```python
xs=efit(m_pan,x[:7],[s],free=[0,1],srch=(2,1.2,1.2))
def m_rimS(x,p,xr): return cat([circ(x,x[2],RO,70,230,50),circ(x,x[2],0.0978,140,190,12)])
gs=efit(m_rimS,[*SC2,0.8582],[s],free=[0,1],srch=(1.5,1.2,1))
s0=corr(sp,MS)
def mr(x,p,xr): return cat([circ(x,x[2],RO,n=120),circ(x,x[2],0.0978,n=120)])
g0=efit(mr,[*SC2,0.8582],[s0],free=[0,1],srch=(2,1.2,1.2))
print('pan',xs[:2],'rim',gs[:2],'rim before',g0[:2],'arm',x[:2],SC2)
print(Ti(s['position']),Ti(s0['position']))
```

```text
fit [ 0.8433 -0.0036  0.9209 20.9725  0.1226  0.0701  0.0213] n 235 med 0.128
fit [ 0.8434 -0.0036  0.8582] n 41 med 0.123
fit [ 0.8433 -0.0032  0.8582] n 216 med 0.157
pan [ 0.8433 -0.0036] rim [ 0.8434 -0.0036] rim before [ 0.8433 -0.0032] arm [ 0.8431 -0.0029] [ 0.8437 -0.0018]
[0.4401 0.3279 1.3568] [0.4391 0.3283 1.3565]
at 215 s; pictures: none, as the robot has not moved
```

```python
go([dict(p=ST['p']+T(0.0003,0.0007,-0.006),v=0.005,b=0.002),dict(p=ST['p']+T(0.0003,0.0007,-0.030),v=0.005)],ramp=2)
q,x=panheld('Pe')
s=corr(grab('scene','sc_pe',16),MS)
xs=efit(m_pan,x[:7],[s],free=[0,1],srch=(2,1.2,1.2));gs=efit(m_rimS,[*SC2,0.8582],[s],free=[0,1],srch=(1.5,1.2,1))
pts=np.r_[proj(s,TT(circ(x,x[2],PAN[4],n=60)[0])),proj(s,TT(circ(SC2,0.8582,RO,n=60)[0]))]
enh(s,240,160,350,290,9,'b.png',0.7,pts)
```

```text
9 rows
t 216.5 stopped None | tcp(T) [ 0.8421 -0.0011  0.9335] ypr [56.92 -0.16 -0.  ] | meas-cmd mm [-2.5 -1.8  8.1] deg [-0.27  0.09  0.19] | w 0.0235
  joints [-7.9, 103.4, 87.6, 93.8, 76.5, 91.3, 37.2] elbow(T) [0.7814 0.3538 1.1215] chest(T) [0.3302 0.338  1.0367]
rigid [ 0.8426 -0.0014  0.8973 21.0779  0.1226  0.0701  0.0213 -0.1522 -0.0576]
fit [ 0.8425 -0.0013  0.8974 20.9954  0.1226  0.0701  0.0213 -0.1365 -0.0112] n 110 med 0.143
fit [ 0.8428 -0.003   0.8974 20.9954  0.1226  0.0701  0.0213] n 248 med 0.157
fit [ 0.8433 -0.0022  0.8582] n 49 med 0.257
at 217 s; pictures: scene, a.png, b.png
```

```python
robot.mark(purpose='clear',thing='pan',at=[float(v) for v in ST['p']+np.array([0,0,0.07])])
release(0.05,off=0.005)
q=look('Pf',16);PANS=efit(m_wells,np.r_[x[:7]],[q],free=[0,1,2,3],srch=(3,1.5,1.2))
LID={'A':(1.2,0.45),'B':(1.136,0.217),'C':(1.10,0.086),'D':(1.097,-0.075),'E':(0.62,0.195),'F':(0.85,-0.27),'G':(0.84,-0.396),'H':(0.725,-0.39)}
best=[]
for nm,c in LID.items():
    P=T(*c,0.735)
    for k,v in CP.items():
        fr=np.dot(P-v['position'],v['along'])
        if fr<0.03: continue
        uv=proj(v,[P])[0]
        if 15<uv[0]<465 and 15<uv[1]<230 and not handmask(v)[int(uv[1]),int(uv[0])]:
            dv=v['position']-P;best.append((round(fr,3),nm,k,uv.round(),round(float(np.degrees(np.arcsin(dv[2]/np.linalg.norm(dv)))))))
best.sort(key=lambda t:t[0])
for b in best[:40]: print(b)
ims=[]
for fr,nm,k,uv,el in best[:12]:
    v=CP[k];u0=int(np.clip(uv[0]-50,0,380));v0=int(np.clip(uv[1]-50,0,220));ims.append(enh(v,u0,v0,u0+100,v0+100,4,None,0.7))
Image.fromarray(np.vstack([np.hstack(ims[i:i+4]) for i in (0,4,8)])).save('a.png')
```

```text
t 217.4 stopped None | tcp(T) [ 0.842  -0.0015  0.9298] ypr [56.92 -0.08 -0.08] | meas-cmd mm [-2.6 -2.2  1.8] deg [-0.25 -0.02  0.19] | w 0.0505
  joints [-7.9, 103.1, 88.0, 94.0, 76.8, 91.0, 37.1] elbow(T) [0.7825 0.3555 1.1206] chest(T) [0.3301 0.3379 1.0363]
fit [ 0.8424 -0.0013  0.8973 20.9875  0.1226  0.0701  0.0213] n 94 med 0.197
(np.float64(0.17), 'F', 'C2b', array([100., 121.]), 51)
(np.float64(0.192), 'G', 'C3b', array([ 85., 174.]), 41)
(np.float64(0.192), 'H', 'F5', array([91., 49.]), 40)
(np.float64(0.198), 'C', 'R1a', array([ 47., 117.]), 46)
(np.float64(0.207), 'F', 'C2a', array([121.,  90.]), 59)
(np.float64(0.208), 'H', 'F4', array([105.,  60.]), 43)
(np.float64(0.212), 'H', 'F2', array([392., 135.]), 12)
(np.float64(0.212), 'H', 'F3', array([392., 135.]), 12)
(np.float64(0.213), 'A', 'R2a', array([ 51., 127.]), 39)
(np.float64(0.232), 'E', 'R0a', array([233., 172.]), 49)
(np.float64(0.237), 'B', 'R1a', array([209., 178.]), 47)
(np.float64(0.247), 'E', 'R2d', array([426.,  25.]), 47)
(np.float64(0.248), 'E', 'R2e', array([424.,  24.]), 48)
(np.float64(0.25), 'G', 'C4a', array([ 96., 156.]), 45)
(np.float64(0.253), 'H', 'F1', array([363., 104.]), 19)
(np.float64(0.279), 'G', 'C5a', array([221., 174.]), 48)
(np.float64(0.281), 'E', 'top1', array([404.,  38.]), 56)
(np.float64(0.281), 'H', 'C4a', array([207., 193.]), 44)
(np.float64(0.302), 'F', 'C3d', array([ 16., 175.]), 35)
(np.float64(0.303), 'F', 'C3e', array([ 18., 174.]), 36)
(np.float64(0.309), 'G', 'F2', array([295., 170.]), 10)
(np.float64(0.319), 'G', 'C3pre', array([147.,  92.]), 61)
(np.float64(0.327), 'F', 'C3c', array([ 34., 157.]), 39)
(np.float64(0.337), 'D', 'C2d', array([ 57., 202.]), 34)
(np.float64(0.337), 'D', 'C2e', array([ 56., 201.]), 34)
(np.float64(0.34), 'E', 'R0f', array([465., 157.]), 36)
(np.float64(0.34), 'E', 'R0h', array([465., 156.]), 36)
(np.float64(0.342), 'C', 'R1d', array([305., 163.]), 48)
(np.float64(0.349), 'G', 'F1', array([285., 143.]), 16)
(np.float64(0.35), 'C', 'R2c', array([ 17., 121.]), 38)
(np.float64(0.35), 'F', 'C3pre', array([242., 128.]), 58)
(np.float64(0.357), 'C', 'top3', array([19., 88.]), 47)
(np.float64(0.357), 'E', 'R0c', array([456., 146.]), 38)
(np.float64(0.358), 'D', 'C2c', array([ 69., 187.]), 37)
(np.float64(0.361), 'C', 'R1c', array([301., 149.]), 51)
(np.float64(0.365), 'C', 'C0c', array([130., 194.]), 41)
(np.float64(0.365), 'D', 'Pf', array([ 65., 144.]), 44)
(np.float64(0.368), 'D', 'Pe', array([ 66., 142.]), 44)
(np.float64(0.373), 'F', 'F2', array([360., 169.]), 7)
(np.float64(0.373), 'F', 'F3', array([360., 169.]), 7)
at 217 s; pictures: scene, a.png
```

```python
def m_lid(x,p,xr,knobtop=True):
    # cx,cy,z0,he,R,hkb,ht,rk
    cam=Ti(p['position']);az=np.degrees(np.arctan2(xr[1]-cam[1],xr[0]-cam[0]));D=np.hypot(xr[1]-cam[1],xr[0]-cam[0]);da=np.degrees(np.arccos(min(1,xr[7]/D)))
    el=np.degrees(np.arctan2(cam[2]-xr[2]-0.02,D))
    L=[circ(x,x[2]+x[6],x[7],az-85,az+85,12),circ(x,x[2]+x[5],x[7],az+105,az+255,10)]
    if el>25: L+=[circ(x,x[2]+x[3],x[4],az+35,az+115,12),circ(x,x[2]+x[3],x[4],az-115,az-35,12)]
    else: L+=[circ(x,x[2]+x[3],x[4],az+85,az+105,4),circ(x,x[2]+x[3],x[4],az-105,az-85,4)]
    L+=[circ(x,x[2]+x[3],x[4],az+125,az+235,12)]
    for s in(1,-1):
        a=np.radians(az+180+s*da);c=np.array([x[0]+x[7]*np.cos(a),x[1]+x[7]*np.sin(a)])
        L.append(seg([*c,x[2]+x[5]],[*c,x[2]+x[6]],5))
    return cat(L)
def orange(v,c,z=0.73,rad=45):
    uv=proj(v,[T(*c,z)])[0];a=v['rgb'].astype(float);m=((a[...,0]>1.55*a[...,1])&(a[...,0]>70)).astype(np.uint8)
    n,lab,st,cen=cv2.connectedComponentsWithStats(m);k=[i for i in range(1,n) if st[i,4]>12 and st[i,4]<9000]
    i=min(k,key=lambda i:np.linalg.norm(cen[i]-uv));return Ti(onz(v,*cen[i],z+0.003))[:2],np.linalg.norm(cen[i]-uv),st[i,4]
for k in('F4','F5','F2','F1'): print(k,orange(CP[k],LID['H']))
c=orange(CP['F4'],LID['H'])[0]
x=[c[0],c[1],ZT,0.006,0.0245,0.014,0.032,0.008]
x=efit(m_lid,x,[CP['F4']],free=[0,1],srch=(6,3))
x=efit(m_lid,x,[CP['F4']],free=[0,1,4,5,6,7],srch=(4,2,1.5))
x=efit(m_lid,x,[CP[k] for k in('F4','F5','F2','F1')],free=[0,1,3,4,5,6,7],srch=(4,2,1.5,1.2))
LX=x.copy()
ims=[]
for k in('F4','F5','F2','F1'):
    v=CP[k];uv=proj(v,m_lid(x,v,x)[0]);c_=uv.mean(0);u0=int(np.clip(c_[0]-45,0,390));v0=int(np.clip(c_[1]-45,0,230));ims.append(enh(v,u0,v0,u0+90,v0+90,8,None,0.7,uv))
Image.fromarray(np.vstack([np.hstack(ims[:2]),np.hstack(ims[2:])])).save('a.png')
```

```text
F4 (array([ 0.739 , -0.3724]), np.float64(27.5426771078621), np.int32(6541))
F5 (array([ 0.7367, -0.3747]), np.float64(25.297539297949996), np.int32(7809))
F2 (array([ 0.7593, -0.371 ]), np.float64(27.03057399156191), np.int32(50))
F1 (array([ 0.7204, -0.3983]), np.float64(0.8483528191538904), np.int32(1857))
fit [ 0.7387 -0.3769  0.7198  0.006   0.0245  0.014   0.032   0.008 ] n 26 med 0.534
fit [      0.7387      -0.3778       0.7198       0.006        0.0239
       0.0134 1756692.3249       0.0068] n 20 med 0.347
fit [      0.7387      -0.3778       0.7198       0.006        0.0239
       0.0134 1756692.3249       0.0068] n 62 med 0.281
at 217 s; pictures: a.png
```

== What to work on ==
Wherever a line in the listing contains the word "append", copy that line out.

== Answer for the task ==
            dv=v['position']-P;best.append((round(fr,3),nm,k,uv.round(),round(float(np.degrees(np.arcsin(dv[2]/np.linalg.norm(dv)))))))
    v=CP[k];u0=int(np.clip(uv[0]-50,0,380));v0=int(np.clip(uv[1]-50,0,220));ims.append(enh(v,u0,v0,u0+100,v0+100,4,None,0.7))
        L.append(seg([*c,x[2]+x[5]],[*c,x[2]+x[6]],5))
    v=CP[k];uv=proj(v,m_lid(x,v,x)[0]);c_=uv.mean(0);u0=int(np.clip(c_[0]-45,0,390));v0=int(np.clip(c_[1]-45,0,230));ims.append(enh(v,u0,v0,u0+90,v0+90,8,None,0.7,uv))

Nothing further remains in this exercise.